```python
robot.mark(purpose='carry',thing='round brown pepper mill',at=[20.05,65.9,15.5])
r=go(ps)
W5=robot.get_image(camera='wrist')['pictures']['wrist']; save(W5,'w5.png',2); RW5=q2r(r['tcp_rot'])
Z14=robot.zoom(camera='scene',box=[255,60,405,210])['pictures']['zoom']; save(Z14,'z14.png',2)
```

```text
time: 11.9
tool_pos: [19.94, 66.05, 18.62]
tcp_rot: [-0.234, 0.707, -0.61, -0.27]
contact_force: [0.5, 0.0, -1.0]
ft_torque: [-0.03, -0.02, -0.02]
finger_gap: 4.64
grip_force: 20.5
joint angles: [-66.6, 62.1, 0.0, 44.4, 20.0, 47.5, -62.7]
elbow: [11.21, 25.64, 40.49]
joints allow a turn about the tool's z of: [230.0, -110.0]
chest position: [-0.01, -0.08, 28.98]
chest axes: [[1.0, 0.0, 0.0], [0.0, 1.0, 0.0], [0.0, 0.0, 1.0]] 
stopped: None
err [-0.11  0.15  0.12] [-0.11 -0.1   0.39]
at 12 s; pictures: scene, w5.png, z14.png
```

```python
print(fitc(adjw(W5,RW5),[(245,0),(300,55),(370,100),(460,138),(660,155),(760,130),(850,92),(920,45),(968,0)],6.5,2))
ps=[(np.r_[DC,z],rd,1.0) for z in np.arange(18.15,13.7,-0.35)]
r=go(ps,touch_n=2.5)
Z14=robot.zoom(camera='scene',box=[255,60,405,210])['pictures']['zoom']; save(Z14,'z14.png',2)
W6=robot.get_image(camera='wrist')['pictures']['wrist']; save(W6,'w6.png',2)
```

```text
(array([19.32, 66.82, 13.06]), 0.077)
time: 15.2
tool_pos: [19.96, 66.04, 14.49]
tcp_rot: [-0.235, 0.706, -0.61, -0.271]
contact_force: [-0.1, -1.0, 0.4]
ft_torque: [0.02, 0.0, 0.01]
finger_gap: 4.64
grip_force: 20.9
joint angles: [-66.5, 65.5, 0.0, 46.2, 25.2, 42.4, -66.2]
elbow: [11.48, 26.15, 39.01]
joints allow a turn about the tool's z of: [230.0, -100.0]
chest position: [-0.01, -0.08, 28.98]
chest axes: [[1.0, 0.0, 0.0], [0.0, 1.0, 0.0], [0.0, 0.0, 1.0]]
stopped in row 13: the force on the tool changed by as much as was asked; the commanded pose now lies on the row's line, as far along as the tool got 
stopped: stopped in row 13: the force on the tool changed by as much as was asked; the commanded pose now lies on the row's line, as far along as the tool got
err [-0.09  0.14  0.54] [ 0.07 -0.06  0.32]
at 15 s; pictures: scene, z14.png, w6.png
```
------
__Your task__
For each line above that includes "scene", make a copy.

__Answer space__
Z14=robot.zoom(camera='scene',box=[255,60,405,210])['pictures']['zoom']; save(Z14,'z14.png',2)
at 12 s; pictures: scene, w5.png, z14.png
Z14=robot.zoom(camera='scene',box=[255,60,405,210])['pictures']['zoom']; save(Z14,'z14.png',2)
at 15 s; pictures: scene, z14.png, w6.png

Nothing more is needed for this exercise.